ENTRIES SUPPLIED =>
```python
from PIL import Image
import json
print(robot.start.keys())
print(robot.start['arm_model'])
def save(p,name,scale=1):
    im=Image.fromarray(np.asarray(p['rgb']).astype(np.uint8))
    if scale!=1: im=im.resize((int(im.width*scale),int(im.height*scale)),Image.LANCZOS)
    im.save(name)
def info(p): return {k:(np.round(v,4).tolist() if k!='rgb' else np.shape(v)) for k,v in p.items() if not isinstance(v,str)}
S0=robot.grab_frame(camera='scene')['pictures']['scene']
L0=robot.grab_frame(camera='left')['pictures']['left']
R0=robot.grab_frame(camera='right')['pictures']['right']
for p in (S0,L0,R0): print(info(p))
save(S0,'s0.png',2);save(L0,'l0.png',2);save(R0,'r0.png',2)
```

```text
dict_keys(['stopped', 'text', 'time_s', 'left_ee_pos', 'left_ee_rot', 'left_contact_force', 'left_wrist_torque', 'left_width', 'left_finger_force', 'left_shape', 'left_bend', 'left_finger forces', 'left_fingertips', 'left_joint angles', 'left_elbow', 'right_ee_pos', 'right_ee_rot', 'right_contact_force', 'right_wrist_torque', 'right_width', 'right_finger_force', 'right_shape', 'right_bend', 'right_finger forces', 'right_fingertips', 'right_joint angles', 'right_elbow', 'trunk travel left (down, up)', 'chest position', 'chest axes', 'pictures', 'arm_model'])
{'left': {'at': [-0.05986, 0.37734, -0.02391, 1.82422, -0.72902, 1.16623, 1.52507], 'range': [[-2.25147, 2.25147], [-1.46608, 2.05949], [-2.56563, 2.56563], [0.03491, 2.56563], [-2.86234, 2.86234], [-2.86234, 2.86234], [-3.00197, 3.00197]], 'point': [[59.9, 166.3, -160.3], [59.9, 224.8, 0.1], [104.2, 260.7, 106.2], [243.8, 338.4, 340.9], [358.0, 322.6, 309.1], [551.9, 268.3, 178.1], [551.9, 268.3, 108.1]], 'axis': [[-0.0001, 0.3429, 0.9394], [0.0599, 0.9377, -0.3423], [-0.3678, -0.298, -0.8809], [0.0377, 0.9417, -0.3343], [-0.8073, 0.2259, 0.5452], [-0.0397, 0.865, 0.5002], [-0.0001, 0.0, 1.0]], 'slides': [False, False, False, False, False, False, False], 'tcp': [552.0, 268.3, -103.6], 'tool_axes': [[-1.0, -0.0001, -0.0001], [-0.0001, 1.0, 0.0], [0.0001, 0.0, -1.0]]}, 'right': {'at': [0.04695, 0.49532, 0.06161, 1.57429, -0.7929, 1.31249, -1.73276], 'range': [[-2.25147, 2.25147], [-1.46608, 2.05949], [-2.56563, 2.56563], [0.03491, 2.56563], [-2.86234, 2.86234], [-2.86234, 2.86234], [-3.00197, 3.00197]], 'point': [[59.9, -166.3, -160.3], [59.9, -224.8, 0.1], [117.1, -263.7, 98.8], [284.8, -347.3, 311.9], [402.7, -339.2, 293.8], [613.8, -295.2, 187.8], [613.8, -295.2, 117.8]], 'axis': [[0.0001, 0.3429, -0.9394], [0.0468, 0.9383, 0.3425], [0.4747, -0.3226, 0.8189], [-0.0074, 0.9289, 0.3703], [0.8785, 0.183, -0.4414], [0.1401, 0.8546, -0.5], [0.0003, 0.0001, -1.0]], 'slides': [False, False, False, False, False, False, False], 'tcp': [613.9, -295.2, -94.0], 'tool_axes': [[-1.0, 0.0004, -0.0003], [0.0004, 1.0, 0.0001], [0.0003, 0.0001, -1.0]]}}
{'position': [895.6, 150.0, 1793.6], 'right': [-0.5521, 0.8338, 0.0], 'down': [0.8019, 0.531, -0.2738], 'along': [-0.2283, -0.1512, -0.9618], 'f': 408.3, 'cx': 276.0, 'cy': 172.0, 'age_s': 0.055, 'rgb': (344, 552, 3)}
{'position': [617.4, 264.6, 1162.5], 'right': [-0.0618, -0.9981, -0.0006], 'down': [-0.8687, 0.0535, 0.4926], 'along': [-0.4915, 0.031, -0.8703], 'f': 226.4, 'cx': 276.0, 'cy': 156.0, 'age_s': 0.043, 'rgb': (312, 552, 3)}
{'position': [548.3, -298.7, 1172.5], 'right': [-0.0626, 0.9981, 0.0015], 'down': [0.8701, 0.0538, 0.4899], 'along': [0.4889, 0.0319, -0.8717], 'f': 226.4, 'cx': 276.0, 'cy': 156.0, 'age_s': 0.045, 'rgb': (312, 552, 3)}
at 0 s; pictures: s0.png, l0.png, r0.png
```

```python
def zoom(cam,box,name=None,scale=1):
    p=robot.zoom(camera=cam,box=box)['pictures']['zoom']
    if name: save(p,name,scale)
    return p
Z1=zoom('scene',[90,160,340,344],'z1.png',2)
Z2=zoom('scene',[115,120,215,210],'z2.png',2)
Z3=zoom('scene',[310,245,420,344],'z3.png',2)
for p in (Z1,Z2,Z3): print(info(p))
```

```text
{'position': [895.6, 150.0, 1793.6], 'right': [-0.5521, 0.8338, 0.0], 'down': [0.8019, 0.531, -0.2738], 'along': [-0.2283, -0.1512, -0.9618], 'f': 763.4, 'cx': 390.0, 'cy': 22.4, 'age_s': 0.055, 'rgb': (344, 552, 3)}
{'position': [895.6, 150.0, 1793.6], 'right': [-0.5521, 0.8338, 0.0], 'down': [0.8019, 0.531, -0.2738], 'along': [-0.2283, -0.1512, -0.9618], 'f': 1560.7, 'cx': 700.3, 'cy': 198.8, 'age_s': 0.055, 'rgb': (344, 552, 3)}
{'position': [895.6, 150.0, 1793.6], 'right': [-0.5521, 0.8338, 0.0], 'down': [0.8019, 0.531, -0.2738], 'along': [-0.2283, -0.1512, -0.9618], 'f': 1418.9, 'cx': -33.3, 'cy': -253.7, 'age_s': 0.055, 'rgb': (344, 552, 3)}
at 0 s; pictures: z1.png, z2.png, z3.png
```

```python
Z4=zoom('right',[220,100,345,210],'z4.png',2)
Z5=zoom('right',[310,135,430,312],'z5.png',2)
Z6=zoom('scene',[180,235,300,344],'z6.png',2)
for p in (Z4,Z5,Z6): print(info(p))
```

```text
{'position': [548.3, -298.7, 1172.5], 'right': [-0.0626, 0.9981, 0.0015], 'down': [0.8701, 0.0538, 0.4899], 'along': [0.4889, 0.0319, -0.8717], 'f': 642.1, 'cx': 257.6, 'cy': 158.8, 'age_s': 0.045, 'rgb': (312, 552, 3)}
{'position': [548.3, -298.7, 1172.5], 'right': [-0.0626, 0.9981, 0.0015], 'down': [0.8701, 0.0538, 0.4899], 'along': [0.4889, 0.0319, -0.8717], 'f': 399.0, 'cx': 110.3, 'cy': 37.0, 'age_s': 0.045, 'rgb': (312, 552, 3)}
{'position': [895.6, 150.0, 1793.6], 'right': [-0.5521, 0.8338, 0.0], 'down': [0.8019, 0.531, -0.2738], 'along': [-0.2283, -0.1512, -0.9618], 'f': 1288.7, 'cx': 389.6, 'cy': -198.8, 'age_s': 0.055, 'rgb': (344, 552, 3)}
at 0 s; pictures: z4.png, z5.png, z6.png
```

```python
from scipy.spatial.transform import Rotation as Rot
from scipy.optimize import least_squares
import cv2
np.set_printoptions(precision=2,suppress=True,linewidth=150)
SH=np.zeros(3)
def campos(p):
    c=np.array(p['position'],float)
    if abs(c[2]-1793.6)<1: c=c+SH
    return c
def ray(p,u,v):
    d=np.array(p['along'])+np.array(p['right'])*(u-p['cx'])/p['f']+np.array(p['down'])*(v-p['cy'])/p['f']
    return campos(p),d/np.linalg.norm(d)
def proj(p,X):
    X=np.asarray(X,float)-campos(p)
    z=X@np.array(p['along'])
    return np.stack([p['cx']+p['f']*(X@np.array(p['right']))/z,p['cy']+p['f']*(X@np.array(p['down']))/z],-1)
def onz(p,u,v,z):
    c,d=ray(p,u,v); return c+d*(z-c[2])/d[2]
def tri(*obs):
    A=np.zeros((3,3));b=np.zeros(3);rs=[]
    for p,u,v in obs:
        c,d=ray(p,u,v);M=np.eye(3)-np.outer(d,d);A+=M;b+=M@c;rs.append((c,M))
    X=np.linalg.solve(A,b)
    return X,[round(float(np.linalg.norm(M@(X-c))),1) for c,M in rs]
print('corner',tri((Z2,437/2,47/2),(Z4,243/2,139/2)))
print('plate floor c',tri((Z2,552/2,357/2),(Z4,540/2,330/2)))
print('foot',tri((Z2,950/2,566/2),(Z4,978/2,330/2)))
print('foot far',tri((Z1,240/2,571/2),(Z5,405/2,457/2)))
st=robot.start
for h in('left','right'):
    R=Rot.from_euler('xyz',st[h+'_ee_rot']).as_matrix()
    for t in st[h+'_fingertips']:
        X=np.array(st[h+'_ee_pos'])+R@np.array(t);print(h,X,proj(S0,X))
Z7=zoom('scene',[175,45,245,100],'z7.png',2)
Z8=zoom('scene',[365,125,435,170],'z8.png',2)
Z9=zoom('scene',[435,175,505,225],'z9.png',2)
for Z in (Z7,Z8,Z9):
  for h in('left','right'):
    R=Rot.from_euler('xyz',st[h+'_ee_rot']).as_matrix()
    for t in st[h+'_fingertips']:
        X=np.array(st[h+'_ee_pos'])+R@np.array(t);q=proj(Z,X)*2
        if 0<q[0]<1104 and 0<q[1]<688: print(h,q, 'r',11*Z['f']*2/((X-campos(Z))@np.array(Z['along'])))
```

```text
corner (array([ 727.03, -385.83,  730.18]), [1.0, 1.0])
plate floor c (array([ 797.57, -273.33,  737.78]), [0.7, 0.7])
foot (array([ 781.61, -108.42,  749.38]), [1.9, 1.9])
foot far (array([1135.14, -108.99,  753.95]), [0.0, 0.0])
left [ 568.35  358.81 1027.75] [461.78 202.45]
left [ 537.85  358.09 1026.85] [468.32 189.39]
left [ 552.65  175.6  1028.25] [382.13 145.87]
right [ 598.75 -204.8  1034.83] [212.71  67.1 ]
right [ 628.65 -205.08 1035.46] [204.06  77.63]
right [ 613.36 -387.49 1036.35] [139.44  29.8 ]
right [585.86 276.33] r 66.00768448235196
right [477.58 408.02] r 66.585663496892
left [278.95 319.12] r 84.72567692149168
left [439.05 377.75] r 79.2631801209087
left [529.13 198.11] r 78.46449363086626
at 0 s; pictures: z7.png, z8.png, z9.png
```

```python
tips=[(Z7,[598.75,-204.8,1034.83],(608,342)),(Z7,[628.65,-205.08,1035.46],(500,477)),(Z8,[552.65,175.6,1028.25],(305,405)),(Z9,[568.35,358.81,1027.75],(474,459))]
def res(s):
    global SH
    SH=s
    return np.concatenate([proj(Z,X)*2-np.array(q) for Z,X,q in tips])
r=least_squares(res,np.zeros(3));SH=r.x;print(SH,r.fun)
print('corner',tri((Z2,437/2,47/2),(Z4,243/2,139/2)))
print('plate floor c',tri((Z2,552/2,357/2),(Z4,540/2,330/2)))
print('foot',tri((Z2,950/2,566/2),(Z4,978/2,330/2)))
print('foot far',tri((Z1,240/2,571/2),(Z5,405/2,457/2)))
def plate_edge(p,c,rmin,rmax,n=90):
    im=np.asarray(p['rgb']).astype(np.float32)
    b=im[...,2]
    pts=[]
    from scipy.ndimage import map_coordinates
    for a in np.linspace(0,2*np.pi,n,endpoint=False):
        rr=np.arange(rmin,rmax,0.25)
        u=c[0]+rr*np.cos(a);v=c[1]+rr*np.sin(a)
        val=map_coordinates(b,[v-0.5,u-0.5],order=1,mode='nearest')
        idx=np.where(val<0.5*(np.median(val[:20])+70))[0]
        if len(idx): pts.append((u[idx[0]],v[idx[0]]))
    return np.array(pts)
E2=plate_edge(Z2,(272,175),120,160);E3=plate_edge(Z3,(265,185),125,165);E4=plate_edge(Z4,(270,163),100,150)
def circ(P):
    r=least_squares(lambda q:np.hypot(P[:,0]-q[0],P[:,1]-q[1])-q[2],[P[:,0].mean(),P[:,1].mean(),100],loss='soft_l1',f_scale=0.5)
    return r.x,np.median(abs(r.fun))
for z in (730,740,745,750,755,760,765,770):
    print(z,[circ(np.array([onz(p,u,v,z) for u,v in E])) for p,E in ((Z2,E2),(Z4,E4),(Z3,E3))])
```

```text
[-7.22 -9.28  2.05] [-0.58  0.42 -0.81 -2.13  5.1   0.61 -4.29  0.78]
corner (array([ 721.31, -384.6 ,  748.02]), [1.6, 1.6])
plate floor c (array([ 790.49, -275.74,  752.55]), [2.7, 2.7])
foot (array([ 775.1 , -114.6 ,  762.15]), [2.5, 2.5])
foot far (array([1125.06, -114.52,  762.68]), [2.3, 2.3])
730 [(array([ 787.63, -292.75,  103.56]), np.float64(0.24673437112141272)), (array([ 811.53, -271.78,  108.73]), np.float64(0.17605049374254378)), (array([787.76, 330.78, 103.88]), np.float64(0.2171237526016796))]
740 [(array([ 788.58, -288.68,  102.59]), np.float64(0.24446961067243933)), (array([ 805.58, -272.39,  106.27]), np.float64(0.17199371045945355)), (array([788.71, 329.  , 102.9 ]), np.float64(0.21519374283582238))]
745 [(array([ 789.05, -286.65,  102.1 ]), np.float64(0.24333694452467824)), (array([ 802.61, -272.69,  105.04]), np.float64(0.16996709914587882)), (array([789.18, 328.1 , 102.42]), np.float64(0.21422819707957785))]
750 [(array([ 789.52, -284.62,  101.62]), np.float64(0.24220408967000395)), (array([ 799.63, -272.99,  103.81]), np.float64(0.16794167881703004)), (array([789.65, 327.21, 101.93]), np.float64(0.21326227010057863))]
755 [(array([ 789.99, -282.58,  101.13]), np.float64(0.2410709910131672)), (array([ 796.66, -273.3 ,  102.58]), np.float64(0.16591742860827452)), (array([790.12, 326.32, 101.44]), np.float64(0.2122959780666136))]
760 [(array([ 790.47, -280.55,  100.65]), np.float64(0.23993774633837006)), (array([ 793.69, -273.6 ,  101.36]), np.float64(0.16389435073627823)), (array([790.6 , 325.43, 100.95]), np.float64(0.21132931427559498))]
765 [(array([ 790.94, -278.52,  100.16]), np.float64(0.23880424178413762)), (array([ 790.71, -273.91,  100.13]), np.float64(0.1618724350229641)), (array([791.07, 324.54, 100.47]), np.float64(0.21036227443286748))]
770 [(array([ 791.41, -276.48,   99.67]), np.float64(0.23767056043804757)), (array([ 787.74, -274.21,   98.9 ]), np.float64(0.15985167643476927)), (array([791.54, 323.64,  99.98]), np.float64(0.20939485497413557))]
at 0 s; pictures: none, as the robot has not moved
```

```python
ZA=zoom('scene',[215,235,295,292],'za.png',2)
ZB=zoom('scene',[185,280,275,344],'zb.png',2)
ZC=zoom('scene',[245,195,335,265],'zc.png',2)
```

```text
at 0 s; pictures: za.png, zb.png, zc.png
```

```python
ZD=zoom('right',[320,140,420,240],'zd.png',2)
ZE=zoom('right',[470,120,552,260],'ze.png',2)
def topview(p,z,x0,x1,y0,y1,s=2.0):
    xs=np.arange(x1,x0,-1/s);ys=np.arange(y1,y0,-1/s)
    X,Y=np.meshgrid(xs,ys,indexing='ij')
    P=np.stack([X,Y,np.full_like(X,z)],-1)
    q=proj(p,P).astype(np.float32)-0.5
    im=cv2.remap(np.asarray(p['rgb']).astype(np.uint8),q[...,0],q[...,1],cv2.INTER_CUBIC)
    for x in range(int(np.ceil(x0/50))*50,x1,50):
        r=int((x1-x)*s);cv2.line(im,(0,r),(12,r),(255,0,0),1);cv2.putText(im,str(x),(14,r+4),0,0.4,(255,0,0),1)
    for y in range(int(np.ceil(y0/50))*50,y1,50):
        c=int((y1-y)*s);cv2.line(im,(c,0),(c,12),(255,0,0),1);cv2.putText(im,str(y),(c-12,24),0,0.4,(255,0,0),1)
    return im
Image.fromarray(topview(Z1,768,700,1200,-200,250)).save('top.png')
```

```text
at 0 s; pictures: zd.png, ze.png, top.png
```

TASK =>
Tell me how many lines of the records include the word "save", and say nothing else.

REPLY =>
5